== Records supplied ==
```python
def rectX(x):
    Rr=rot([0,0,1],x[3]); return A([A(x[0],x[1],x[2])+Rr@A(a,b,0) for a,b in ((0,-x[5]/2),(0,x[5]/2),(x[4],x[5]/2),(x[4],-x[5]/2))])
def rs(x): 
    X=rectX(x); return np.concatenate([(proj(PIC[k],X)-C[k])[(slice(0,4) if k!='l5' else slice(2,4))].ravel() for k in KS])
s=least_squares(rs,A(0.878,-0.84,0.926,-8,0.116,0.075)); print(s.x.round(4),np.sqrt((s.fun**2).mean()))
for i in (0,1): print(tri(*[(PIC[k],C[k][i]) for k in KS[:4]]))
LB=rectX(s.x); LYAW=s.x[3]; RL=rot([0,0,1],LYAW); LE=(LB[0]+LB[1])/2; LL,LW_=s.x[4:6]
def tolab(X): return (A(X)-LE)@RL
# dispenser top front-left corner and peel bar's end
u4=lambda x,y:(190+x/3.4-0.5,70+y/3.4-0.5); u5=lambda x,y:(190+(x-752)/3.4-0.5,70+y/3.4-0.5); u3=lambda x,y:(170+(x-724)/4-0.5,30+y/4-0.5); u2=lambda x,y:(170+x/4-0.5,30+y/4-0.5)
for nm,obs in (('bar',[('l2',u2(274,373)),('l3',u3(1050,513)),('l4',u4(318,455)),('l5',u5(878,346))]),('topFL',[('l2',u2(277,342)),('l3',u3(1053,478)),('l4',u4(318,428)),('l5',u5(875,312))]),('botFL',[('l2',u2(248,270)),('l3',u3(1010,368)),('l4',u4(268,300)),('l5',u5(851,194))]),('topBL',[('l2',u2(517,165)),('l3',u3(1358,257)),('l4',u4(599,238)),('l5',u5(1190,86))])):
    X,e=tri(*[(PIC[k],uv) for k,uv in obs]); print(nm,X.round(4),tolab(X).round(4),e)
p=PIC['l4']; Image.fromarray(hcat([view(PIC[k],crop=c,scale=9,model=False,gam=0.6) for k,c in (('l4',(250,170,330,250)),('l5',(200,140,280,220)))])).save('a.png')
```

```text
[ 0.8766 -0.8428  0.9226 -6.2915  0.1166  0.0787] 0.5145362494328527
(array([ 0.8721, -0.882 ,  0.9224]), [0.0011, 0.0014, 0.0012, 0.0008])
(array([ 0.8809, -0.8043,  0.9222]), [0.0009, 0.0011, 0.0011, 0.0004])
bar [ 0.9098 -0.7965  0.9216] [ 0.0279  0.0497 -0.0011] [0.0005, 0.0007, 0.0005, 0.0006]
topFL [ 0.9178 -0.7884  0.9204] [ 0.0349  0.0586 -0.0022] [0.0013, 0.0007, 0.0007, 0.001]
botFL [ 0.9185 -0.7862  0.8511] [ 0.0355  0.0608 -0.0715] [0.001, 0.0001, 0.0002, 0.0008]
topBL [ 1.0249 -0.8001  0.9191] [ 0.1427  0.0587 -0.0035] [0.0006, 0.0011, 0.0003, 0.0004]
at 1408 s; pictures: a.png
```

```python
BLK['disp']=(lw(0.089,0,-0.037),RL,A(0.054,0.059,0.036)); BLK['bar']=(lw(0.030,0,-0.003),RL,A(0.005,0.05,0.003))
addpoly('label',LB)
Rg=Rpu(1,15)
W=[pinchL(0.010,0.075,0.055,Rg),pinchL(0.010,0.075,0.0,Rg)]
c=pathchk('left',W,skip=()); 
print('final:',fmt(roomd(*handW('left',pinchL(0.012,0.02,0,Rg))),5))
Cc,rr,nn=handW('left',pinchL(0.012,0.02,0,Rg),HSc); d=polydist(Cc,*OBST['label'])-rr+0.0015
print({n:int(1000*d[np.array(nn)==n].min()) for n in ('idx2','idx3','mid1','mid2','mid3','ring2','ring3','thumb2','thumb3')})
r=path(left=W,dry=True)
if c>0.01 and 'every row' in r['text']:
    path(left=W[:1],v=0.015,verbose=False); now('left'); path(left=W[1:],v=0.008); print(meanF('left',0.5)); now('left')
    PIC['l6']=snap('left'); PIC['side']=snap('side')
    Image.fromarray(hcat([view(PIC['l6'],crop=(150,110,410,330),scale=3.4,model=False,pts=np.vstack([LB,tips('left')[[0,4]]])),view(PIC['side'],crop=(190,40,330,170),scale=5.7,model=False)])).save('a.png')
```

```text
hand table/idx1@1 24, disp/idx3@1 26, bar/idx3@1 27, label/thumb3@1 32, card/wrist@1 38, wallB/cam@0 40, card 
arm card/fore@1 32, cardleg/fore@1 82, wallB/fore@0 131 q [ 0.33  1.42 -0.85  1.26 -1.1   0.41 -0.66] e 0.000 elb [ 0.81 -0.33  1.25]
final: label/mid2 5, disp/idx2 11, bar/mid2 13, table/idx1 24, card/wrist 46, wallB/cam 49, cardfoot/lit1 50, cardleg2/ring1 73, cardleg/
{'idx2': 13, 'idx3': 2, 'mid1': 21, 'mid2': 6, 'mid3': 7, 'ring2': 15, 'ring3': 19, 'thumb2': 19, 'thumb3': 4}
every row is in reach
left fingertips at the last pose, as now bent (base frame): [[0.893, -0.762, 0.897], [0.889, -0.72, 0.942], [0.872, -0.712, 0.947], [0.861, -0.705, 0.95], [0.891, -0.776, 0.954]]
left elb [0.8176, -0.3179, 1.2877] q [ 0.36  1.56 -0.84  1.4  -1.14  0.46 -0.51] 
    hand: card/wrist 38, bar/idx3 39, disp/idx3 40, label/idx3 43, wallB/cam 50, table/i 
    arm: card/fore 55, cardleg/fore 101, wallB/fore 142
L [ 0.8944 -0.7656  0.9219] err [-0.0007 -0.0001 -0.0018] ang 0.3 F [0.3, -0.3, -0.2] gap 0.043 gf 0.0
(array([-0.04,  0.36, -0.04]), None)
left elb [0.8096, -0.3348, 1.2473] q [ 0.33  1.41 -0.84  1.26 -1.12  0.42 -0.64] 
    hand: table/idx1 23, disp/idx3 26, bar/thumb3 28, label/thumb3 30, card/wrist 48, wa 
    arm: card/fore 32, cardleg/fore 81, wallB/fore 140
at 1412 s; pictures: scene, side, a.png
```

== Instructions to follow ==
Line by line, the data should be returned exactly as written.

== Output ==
```python
def rectX(x):
    Rr=rot([0,0,1],x[3]); return A([A(x[0],x[1],x[2])+Rr@A(a,b,0) for a,b in ((0,-x[5]/2),(0,x[5]/2),(x[4],x[5]/2),(x[4],-x[5]/2))])
def rs(x): 
    X=rectX(x); return np.concatenate([(proj(PIC[k],X)-C[k])[(slice(0,4) if k!='l5' else slice(2,4))].ravel() for k in KS])
s=least_squares(rs,A(0.878,-0.84,0.926,-8,0.116,0.075)); print(s.x.round(4),np.sqrt((s.fun**2).mean()))
for i in (0,1): print(tri(*[(PIC[k],C[k][i]) for k in KS[:4]]))
LB=rectX(s.x); LYAW=s.x[3]; RL=rot([0,0,1],LYAW); LE=(LB[0]+LB[1])/2; LL,LW_=s.x[4:6]
def tolab(X): return (A(X)-LE)@RL
# dispenser top front-left corner and peel bar's end
u4=lambda x,y:(190+x/3.4-0.5,70+y/3.4-0.5); u5=lambda x,y:(190+(x-752)/3.4-0.5,70+y/3.4-0.5); u3=lambda x,y:(170+(x-724)/4-0.5,30+y/4-0.5); u2=lambda x,y:(170+x/4-0.5,30+y/4-0.5)
for nm,obs in (('bar',[('l2',u2(274,373)),('l3',u3(1050,513)),('l4',u4(318,455)),('l5',u5(878,346))]),('topFL',[('l2',u2(277,342)),('l3',u3(1053,478)),('l4',u4(318,428)),('l5',u5(875,312))]),('botFL',[('l2',u2(248,270)),('l3',u3(1010,368)),('l4',u4(268,300)),('l5',u5(851,194))]),('topBL',[('l2',u2(517,165)),('l3',u3(1358,257)),('l4',u4(599,238)),('l5',u5(1190,86))])):
    X,e=tri(*[(PIC[k],uv) for k,uv in obs]); print(nm,X.round(4),tolab(X).round(4),e)
p=PIC['l4']; Image.fromarray(hcat([view(PIC[k],crop=c,scale=9,model=False,gam=0.6) for k,c in (('l4',(250,170,330,250)),('l5',(200,140,280,220)))])).save('a.png')
```

```text
[ 0.8766 -0.8428  0.9226 -6.2915  0.1166  0.0787] 0.5145362494328527
(array([ 0.8721, -0.882 ,  0.9224]), [0.0011, 0.0014, 0.0012, 0.0008])
(array([ 0.8809, -0.8043,  0.9222]), [0.0009, 0.0011, 0.0011, 0.0004])
bar [ 0.9098 -0.7965  0.9216] [ 0.0279  0.0497 -0.0011] [0.0005, 0.0007, 0.0005, 0.0006]
topFL [ 0.9178 -0.7884  0.9204] [ 0.0349  0.0586 -0.0022] [0.0013, 0.0007, 0.0007, 0.001]
botFL [ 0.9185 -0.7862  0.8511] [ 0.0355  0.0608 -0.0715] [0.001, 0.0001, 0.0002, 0.0008]
topBL [ 1.0249 -0.8001  0.9191] [ 0.1427  0.0587 -0.0035] [0.0006, 0.0011, 0.0003, 0.0004]
at 1408 s; pictures: a.png
```

```python
BLK['disp']=(lw(0.089,0,-0.037),RL,A(0.054,0.059,0.036)); BLK['bar']=(lw(0.030,0,-0.003),RL,A(0.005,0.05,0.003))
addpoly('label',LB)
Rg=Rpu(1,15)
W=[pinchL(0.010,0.075,0.055,Rg),pinchL(0.010,0.075,0.0,Rg)]
c=pathchk('left',W,skip=()); 
print('final:',fmt(roomd(*handW('left',pinchL(0.012,0.02,0,Rg))),5))
Cc,rr,nn=handW('left',pinchL(0.012,0.02,0,Rg),HSc); d=polydist(Cc,*OBST['label'])-rr+0.0015
print({n:int(1000*d[np.array(nn)==n].min()) for n in ('idx2','idx3','mid1','mid2','mid3','ring2','ring3','thumb2','thumb3')})
r=path(left=W,dry=True)
if c>0.01 and 'every row' in r['text']:
    path(left=W[:1],v=0.015,verbose=False); now('left'); path(left=W[1:],v=0.008); print(meanF('left',0.5)); now('left')
    PIC['l6']=snap('left'); PIC['side']=snap('side')
    Image.fromarray(hcat([view(PIC['l6'],crop=(150,110,410,330),scale=3.4,model=False,pts=np.vstack([LB,tips('left')[[0,4]]])),view(PIC['side'],crop=(190,40,330,170),scale=5.7,model=False)])).save('a.png')
```

```text
hand table/idx1@1 24, disp/idx3@1 26, bar/idx3@1 27, label/thumb3@1 32, card/wrist@1 38, wallB/cam@0 40, card 
arm card/fore@1 32, cardleg/fore@1 82, wallB/fore@0 131 q [ 0.33  1.42 -0.85  1.26 -1.1   0.41 -0.66] e 0.000 elb [ 0.81 -0.33  1.25]
final: label/mid2 5, disp/idx2 11, bar/mid2 13, table/idx1 24, card/wrist 46, wallB/cam 49, cardfoot/lit1 50, cardleg2/ring1 73, cardleg/
{'idx2': 13, 'idx3': 2, 'mid1': 21, 'mid2': 6, 'mid3': 7, 'ring2': 15, 'ring3': 19, 'thumb2': 19, 'thumb3': 4}
every row is in reach
left fingertips at the last pose, as now bent (base frame): [[0.893, -0.762, 0.897], [0.889, -0.72, 0.942], [0.872, -0.712, 0.947], [0.861, -0.705, 0.95], [0.891, -0.776, 0.954]]
left elb [0.8176, -0.3179, 1.2877] q [ 0.36  1.56 -0.84  1.4  -1.14  0.46 -0.51] 
    hand: card/wrist 38, bar/idx3 39, disp/idx3 40, label/idx3 43, wallB/cam 50, table/i 
    arm: card/fore 55, cardleg/fore 101, wallB/fore 142
L [ 0.8944 -0.7656  0.9219] err [-0.0007 -0.0001 -0.0018] ang 0.3 F [0.3, -0.3, -0.2] gap 0.043 gf 0.0
(array([-0.04,  0.36, -0.04]), None)
left elb [0.8096, -0.3348, 1.2473] q [ 0.33  1.41 -0.84  1.26 -1.12  0.42 -0.64] 
    hand: table/idx1 23, disp/idx3 26, bar/thumb3 28, label/thumb3 30, card/wrist 48, wa 
    arm: card/fore 32, cardleg/fore 81, wallB/fore 140
at 1412 s; pictures: scene, side, a.png
```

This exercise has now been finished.